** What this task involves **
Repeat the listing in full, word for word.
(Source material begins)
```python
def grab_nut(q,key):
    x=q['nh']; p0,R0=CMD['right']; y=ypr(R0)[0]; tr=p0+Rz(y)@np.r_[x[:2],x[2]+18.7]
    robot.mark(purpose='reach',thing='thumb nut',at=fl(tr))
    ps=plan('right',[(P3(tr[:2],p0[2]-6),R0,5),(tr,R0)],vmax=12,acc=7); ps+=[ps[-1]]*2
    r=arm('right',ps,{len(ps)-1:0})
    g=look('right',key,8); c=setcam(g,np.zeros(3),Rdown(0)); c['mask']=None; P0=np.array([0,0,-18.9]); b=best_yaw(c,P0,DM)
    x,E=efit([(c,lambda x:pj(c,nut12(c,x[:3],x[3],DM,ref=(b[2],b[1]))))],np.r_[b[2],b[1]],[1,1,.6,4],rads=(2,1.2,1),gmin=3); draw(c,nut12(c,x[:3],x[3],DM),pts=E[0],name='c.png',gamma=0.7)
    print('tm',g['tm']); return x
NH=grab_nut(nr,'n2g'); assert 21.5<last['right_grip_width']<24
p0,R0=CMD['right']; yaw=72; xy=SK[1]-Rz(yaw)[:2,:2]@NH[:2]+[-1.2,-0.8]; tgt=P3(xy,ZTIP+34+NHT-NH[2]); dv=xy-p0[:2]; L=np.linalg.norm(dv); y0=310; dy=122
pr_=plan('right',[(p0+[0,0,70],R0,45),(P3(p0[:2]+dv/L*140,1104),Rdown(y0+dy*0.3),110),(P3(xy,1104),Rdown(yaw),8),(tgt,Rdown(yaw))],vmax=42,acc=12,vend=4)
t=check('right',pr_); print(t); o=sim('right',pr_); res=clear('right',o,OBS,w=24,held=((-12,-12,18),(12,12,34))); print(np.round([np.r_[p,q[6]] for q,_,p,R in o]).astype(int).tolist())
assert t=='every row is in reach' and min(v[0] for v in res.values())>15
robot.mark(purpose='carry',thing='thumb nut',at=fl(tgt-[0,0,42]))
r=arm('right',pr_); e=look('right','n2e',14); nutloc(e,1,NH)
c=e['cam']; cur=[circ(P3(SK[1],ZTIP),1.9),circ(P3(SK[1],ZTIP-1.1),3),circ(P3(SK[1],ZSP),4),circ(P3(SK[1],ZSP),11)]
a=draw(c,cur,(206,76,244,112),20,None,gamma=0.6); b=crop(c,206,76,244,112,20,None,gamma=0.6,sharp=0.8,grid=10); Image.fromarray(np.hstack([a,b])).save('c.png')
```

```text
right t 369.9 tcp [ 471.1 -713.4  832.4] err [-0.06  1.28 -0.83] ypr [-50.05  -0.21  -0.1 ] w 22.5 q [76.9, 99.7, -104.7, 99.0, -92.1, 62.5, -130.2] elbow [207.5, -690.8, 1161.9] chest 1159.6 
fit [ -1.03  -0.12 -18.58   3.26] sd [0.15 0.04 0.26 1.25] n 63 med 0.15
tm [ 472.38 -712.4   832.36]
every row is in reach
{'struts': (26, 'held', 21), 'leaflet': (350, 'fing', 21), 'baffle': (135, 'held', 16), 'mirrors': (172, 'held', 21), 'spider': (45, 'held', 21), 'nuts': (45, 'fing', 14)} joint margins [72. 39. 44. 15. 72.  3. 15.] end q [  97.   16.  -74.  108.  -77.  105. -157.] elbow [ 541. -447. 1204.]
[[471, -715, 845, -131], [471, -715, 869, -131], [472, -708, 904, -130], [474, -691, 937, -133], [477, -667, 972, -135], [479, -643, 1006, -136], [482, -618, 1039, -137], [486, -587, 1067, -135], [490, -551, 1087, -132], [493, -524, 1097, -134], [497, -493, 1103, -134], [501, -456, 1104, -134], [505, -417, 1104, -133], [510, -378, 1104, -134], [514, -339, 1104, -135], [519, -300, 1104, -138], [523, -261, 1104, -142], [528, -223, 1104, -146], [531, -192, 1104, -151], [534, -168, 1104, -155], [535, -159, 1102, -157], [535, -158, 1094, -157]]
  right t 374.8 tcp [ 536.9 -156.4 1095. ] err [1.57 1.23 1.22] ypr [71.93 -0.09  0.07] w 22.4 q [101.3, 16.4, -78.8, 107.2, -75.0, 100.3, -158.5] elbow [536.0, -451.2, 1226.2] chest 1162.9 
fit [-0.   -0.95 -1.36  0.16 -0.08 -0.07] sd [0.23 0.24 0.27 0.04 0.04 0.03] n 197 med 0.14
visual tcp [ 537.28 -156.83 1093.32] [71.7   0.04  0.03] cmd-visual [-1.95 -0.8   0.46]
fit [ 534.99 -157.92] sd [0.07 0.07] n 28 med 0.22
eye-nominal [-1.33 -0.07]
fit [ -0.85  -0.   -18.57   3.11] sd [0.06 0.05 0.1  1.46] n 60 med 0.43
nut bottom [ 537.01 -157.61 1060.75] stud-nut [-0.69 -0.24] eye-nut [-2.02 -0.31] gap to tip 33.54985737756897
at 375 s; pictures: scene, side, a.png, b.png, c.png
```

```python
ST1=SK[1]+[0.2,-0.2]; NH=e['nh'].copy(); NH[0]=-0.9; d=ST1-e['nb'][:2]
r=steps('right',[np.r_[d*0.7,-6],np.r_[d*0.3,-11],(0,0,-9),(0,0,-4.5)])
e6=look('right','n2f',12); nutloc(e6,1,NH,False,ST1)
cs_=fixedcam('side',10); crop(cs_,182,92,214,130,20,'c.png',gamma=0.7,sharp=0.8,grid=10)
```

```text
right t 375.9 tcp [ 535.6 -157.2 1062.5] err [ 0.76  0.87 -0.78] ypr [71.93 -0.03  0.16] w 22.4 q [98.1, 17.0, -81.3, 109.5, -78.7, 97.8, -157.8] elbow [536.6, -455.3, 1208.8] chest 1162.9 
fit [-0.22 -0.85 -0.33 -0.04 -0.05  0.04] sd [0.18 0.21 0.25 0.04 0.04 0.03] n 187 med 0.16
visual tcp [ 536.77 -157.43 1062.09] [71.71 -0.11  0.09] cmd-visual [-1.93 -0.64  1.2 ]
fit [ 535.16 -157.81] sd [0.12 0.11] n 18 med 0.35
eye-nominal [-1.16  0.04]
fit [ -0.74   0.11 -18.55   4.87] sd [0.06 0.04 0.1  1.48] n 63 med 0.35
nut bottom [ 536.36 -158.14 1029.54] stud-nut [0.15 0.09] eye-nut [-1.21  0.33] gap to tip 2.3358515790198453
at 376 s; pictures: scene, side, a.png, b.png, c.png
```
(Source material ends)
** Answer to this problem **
```python
def grab_nut(q,key):
    x=q['nh']; p0,R0=CMD['right']; y=ypr(R0)[0]; tr=p0+Rz(y)@np.r_[x[:2],x[2]+18.7]
    robot.mark(purpose='reach',thing='thumb nut',at=fl(tr))
    ps=plan('right',[(P3(tr[:2],p0[2]-6),R0,5),(tr,R0)],vmax=12,acc=7); ps+=[ps[-1]]*2
    r=arm('right',ps,{len(ps)-1:0})
    g=look('right',key,8); c=setcam(g,np.zeros(3),Rdown(0)); c['mask']=None; P0=np.array([0,0,-18.9]); b=best_yaw(c,P0,DM)
    x,E=efit([(c,lambda x:pj(c,nut12(c,x[:3],x[3],DM,ref=(b[2],b[1]))))],np.r_[b[2],b[1]],[1,1,.6,4],rads=(2,1.2,1),gmin=3); draw(c,nut12(c,x[:3],x[3],DM),pts=E[0],name='c.png',gamma=0.7)
    print('tm',g['tm']); return x
NH=grab_nut(nr,'n2g'); assert 21.5<last['right_grip_width']<24
p0,R0=CMD['right']; yaw=72; xy=SK[1]-Rz(yaw)[:2,:2]@NH[:2]+[-1.2,-0.8]; tgt=P3(xy,ZTIP+34+NHT-NH[2]); dv=xy-p0[:2]; L=np.linalg.norm(dv); y0=310; dy=122
pr_=plan('right',[(p0+[0,0,70],R0,45),(P3(p0[:2]+dv/L*140,1104),Rdown(y0+dy*0.3),110),(P3(xy,1104),Rdown(yaw),8),(tgt,Rdown(yaw))],vmax=42,acc=12,vend=4)
t=check('right',pr_); print(t); o=sim('right',pr_); res=clear('right',o,OBS,w=24,held=((-12,-12,18),(12,12,34))); print(np.round([np.r_[p,q[6]] for q,_,p,R in o]).astype(int).tolist())
assert t=='every row is in reach' and min(v[0] for v in res.values())>15
robot.mark(purpose='carry',thing='thumb nut',at=fl(tgt-[0,0,42]))
r=arm('right',pr_); e=look('right','n2e',14); nutloc(e,1,NH)
c=e['cam']; cur=[circ(P3(SK[1],ZTIP),1.9),circ(P3(SK[1],ZTIP-1.1),3),circ(P3(SK[1],ZSP),4),circ(P3(SK[1],ZSP),11)]
a=draw(c,cur,(206,76,244,112),20,None,gamma=0.6); b=crop(c,206,76,244,112,20,None,gamma=0.6,sharp=0.8,grid=10); Image.fromarray(np.hstack([a,b])).save('c.png')
```

```text
right t 369.9 tcp [ 471.1 -713.4  832.4] err [-0.06  1.28 -0.83] ypr [-50.05  -0.21  -0.1 ] w 22.5 q [76.9, 99.7, -104.7, 99.0, -92.1, 62.5, -130.2] elbow [207.5, -690.8, 1161.9] chest 1159.6 
fit [ -1.03  -0.12 -18.58   3.26] sd [0.15 0.04 0.26 1.25] n 63 med 0.15
tm [ 472.38 -712.4   832.36]
every row is in reach
{'struts': (26, 'held', 21), 'leaflet': (350, 'fing', 21), 'baffle': (135, 'held', 16), 'mirrors': (172, 'held', 21), 'spider': (45, 'held', 21), 'nuts': (45, 'fing', 14)} joint margins [72. 39. 44. 15. 72.  3. 15.] end q [  97.   16.  -74.  108.  -77.  105. -157.] elbow [ 541. -447. 1204.]
[[471, -715, 845, -131], [471, -715, 869, -131], [472, -708, 904, -130], [474, -691, 937, -133], [477, -667, 972, -135], [479, -643, 1006, -136], [482, -618, 1039, -137], [486, -587, 1067, -135], [490, -551, 1087, -132], [493, -524, 1097, -134], [497, -493, 1103, -134], [501, -456, 1104, -134], [505, -417, 1104, -133], [510, -378, 1104, -134], [514, -339, 1104, -135], [519, -300, 1104, -138], [523, -261, 1104, -142], [528, -223, 1104, -146], [531, -192, 1104, -151], [534, -168, 1104, -155], [535, -159, 1102, -157], [535, -158, 1094, -157]]
  right t 374.8 tcp [ 536.9 -156.4 1095. ] err [1.57 1.23 1.22] ypr [71.93 -0.09  0.07] w 22.4 q [101.3, 16.4, -78.8, 107.2, -75.0, 100.3, -158.5] elbow [536.0, -451.2, 1226.2] chest 1162.9 
fit [-0.   -0.95 -1.36  0.16 -0.08 -0.07] sd [0.23 0.24 0.27 0.04 0.04 0.03] n 197 med 0.14
visual tcp [ 537.28 -156.83 1093.32] [71.7   0.04  0.03] cmd-visual [-1.95 -0.8   0.46]
fit [ 534.99 -157.92] sd [0.07 0.07] n 28 med 0.22
eye-nominal [-1.33 -0.07]
fit [ -0.85  -0.   -18.57   3.11] sd [0.06 0.05 0.1  1.46] n 60 med 0.43
nut bottom [ 537.01 -157.61 1060.75] stud-nut [-0.69 -0.24] eye-nut [-2.02 -0.31] gap to tip 33.54985737756897
at 375 s; pictures: scene, side, a.png, b.png, c.png
```

```python
ST1=SK[1]+[0.2,-0.2]; NH=e['nh'].copy(); NH[0]=-0.9; d=ST1-e['nb'][:2]
r=steps('right',[np.r_[d*0.7,-6],np.r_[d*0.3,-11],(0,0,-9),(0,0,-4.5)])
e6=look('right','n2f',12); nutloc(e6,1,NH,False,ST1)
cs_=fixedcam('side',10); crop(cs_,182,92,214,130,20,'c.png',gamma=0.7,sharp=0.8,grid=10)
```

```text
right t 375.9 tcp [ 535.6 -157.2 1062.5] err [ 0.76  0.87 -0.78] ypr [71.93 -0.03  0.16] w 22.4 q [98.1, 17.0, -81.3, 109.5, -78.7, 97.8, -157.8] elbow [536.6, -455.3, 1208.8] chest 1162.9 
fit [-0.22 -0.85 -0.33 -0.04 -0.05  0.04] sd [0.18 0.21 0.25 0.04 0.04 0.03] n 187 med 0.16
visual tcp [ 536.77 -157.43 1062.09] [71.71 -0.11  0.09] cmd-visual [-1.93 -0.64  1.2 ]
fit [ 535.16 -157.81] sd [0.12 0.11] n 18 med 0.35
eye-nominal [-1.16  0.04]
fit [ -0.74   0.11 -18.55   4.87] sd [0.06 0.04 0.1  1.48] n 63 med 0.35
nut bottom [ 536.36 -158.14 1029.54] stud-nut [0.15 0.09] eye-nut [-1.21  0.33] gap to tip 2.3358515790198453
at 376 s; pictures: scene, side, a.png, b.png, c.png
```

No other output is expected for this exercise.